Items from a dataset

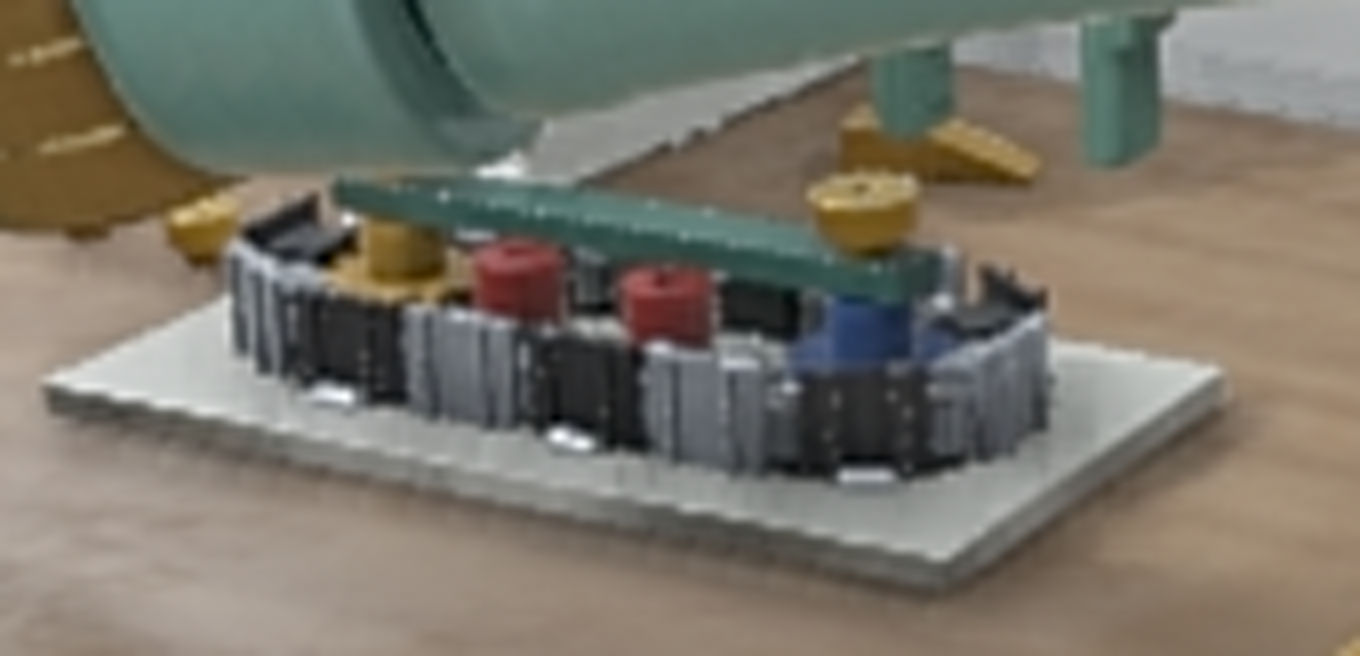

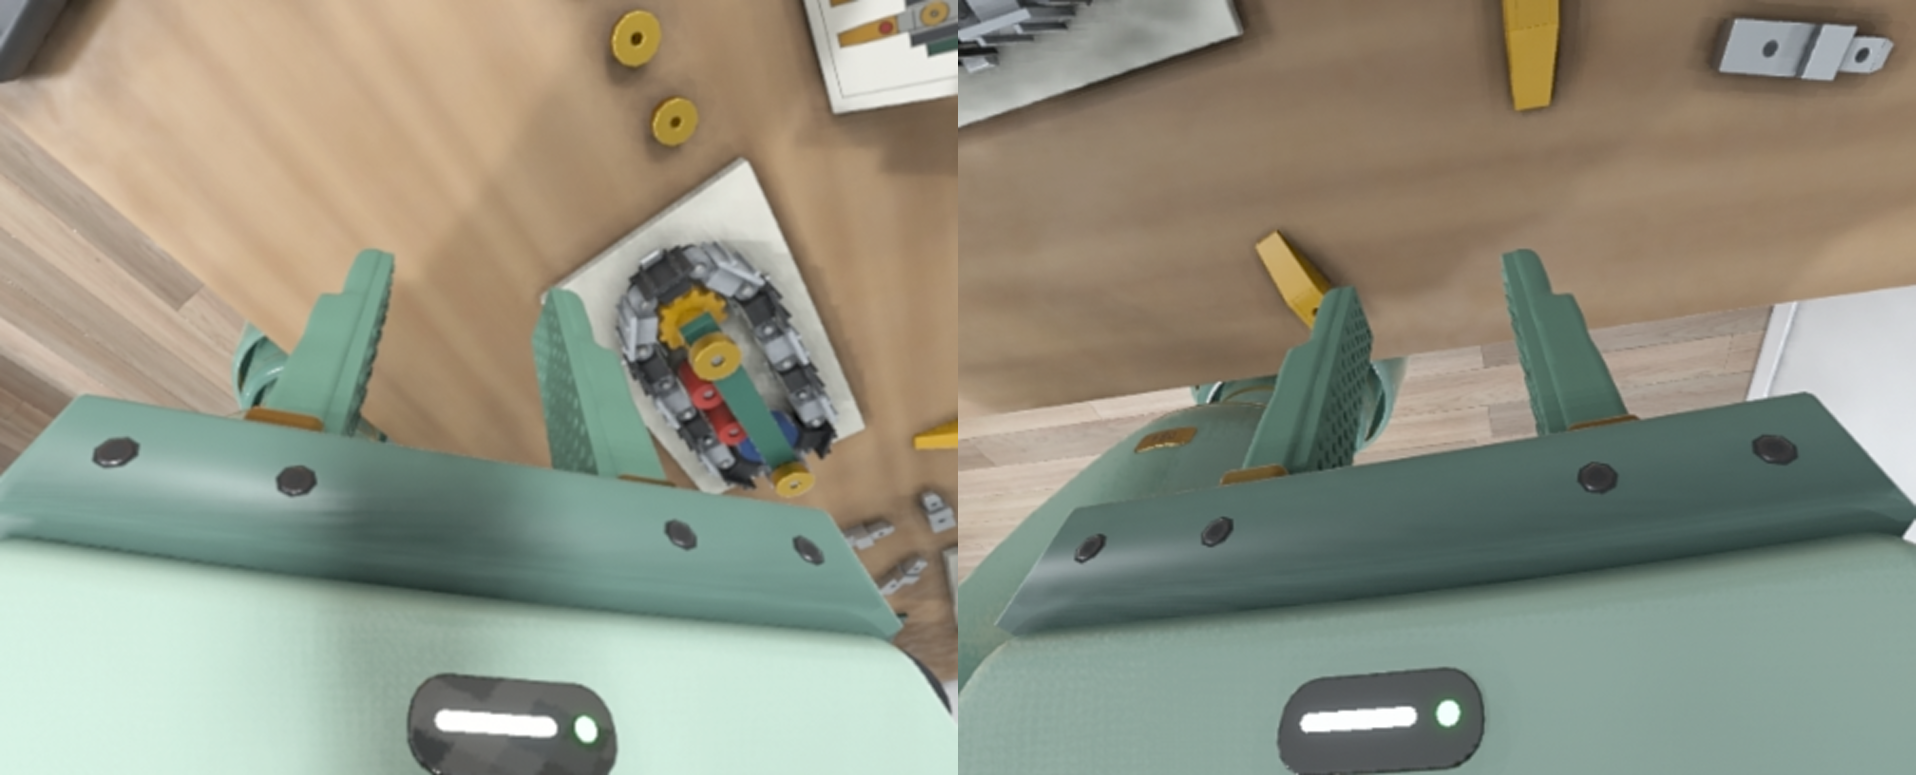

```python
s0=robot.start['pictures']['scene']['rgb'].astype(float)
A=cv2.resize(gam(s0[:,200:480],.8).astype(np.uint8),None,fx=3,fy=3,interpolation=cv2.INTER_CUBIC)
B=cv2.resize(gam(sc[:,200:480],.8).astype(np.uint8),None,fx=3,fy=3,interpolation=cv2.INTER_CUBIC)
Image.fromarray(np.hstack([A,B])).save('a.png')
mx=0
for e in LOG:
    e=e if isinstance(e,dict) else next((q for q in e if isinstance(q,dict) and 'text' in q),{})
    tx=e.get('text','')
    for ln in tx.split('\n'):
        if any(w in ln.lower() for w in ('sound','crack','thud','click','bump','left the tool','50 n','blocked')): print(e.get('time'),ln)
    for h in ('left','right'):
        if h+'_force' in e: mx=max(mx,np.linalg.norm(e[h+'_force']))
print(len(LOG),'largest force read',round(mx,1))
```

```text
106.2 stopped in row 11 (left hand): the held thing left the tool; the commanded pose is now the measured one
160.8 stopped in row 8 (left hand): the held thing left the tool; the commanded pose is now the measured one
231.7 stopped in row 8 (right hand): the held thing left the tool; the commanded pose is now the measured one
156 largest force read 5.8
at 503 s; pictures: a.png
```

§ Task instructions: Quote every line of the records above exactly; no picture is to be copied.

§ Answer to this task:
```python
s0=robot.start['pictures']['scene']['rgb'].astype(float)
A=cv2.resize(gam(s0[:,200:480],.8).astype(np.uint8),None,fx=3,fy=3,interpolation=cv2.INTER_CUBIC)
B=cv2.resize(gam(sc[:,200:480],.8).astype(np.uint8),None,fx=3,fy=3,interpolation=cv2.INTER_CUBIC)
Image.fromarray(np.hstack([A,B])).save('a.png')
mx=0
for e in LOG:
    e=e if isinstance(e,dict) else next((q for q in e if isinstance(q,dict) and 'text' in q),{})
    tx=e.get('text','')
    for ln in tx.split('\n'):
        if any(w in ln.lower() for w in ('sound','crack','thud','click','bump','left the tool','50 n','blocked')): print(e.get('time'),ln)
    for h in ('left','right'):
        if h+'_force' in e: mx=max(mx,np.linalg.norm(e[h+'_force']))
print(len(LOG),'largest force read',round(mx,1))
```

```text
106.2 stopped in row 11 (left hand): the held thing left the tool; the commanded pose is now the measured one
160.8 stopped in row 8 (left hand): the held thing left the tool; the commanded pose is now the measured one
231.7 stopped in row 8 (right hand): the held thing left the tool; the commanded pose is now the measured one
156 largest force read 5.8
at 503 s; pictures: a.png
```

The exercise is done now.